Alexis Bardini, « Une épiphanie » ou l’éternelle renaissance des signes

 

Quel secret renferme Alexis Bardini dans son recueil Une épiphanie si ce n’est celui de l’éclosion cachée des mots dans un alphabet fait de « paroles aux ailes battantes » survolant l’espace miraculeux d’une aube naissante émerveillée par la présence de sa bien-aimée ? Suffisant, nous dit le poète amoureux, pour « traverser le jour qui commence » et faire fléchir le poids du temps qui passe :  « Tu es dans mon ombre plus présente que moi-même/Et le monde pèse moins dans tes mains ».
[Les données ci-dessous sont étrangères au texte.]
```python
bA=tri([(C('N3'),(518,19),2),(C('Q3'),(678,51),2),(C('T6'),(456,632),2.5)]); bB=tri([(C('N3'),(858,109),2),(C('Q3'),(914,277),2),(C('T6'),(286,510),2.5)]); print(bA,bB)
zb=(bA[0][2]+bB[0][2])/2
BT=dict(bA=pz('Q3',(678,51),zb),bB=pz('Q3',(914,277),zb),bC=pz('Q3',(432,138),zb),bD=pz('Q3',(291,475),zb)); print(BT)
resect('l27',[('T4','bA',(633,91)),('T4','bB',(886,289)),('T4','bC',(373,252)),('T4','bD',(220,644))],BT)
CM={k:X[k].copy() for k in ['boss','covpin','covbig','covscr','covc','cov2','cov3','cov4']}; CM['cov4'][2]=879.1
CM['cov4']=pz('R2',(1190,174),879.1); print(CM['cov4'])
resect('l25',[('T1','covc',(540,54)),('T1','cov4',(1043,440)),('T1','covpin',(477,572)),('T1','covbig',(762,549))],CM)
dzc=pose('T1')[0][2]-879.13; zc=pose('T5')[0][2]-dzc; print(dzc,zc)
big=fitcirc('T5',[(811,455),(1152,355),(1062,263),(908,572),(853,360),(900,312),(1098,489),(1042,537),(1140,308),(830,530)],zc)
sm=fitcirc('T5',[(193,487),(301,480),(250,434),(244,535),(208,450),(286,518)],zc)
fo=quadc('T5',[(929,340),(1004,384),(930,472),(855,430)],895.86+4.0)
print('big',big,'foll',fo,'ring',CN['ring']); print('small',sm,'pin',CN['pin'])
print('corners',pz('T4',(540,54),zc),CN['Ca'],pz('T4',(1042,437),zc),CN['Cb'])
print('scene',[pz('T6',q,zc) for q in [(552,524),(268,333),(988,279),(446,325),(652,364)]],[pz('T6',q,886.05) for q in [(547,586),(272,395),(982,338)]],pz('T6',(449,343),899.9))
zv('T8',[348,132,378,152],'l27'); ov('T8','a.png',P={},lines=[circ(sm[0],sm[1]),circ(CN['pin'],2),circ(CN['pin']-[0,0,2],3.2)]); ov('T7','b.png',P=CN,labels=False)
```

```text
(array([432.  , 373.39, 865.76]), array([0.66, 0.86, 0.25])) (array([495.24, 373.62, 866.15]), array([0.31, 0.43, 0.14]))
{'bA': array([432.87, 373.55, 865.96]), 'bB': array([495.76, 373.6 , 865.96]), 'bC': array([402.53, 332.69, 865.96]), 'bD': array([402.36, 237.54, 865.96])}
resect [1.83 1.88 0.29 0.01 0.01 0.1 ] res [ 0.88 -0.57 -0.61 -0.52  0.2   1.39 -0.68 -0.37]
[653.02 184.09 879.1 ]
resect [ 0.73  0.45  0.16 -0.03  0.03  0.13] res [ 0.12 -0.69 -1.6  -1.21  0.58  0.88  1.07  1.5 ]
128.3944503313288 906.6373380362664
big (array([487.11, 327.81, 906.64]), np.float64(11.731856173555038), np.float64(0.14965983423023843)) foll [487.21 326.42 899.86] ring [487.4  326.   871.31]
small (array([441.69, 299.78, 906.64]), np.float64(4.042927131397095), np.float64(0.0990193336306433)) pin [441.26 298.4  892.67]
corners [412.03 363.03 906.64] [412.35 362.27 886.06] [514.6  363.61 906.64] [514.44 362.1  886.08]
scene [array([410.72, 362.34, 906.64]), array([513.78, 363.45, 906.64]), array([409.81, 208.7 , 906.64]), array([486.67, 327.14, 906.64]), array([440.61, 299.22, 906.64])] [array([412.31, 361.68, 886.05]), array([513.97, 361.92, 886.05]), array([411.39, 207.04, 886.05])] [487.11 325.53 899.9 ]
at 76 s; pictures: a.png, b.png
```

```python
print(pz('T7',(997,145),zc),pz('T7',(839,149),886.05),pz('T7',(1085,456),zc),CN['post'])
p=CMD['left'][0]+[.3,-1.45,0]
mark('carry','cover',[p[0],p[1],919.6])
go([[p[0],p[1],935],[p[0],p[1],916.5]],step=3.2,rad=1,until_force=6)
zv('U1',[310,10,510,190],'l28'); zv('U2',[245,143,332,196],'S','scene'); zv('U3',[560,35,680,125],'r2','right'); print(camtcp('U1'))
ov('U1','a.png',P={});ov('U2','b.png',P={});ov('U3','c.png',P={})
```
C’est justement cette présence dont le poète savoure les parfums et les éclats en étincelles de poudre dorée qui verra les mots se magnifier en poésie dans le creuset brulant de la bouche de celle qui saura « en faire un poème ». Car, oui, les poèmes d’Alexis Bardini sont ce feu qui consomme les distances et transforment « des énigmes indéchiffrables » déposées par la mer en ce qu’il appelle « un pincement des lèvres/ sur les bords de la nuit ». Métaphore du lien amoureux et du mystère de l’univers réunis dans un questionnement qui fait plus de place au silence qu’à l’incantation, ces poèmes sont aussi ce discret dialogue des regards et des mains touchant timidement « la chemise de la nuit » que revêt la bien-aimée dans un rituel nuptial assisté par les arbres omniprésents et leur « or secret » et accompagné par d’uniques fragrances.

La mer n’est pas loin, elle impose au regard une majesté faite de mouvements et de couleurs, elle s’insinue même dans les pensées du poète pris au piège de la voix de sa muse qui devient, dit-il, « un filet humide qui m’entoure ». Cette splendeur marine qui ravit les regards et les sens et rappelle  « une enfance encore fumante » domine par son attraction hypnotique et sa capacité figurative. « La mer ne parle pas elle dépose/Des énigmes indéchiffrables » qui en roulant sur la pierre se transforment en « une langue inconnue » déposée sur la bouche de son amoureuse.

Alexis Bardini nous offre ainsi la recette secrète de son art poétique qui tient en ces mots, comme une confidence d’alchimiste  :

« Tu les déposeras

Sur cette bouche que le soir remplie

Et tu les brûleras

Pour en faire un poème »

 Pas d’argent ou de mercure, la poudre dorée qui embrase l’air des soirée, « la fraîcheur insolente » des fleurs bordées sur le manteau des heures ou le safran apporté par la mer suffisent pour déposer dans le creuset évoqué déjà de la poésie la beauté de cette liaison amoureuse magnifiée par les mots.

« Les heures s’épaississent

Comme un manteau sur tes épaules

Un manteau où tu brodes souriant

La fraîcheur insolente de nos fleurs »

Et pourtant, nous apprend le poète, l’heure qui vient va le contraindre à faire face à la séparation :

« Je dois écrire désormais

Sous la dictée de ton absence »

Plus profond que l’élégie ou la complainte, c’est tout l’univers qui semble s’écrouler, un univers humide qui inonde « le toit de papier » et fait se dilater les mots. « On se noie dans leur encre », nous annonce-t-il. Ce déluge de l’absence de l’être aimé fait taire les mots, mais il arrive même à arracher la mémoire et faire pâlir les astres. À quoi servent donc ses doigts devenus aveugles ? – se demandera-t-il.

On voit à la fin arriver l’hiver qui épaissit le regard de l’absente et met une césure au discours amoureux.

Le dernier poème est un magnifique hymne à cette sublime présence/absence qui ouvre vers tous les rêves et laisse trainer le parfum des espérances :

« La chaise vide qu’est mon cœur

Ton être-loin

Ma poitrine se gonfle

De toutes ces heures qui nous séparent

Le fil aveugle de la mémoire se tend

Tu balayes les songes d’une main lasse

Dans tes cheveux

Et la lumière se raconte

Sur le grain de ta peau »

On arrive enfin à déchiffrer le sens de cette épiphanie qu’Alexis Bardini glisse dans un de ses poèmes pour nous faire comprendre la noble mission qu’il leur confie.

La voici, sous la forme d’un sensible postulat qu’il accorde à sa mission d’écrivain :

« Le langage est une éponge qu’on presse en pleurant »

Tout est dit.

Dan Burcea

Photo de l’auteur : Francesca Mantovani © Editions Gallimard 

Alexis Bardini, Une épiphanie, Éditions Gallimard, 2021, 104 pages.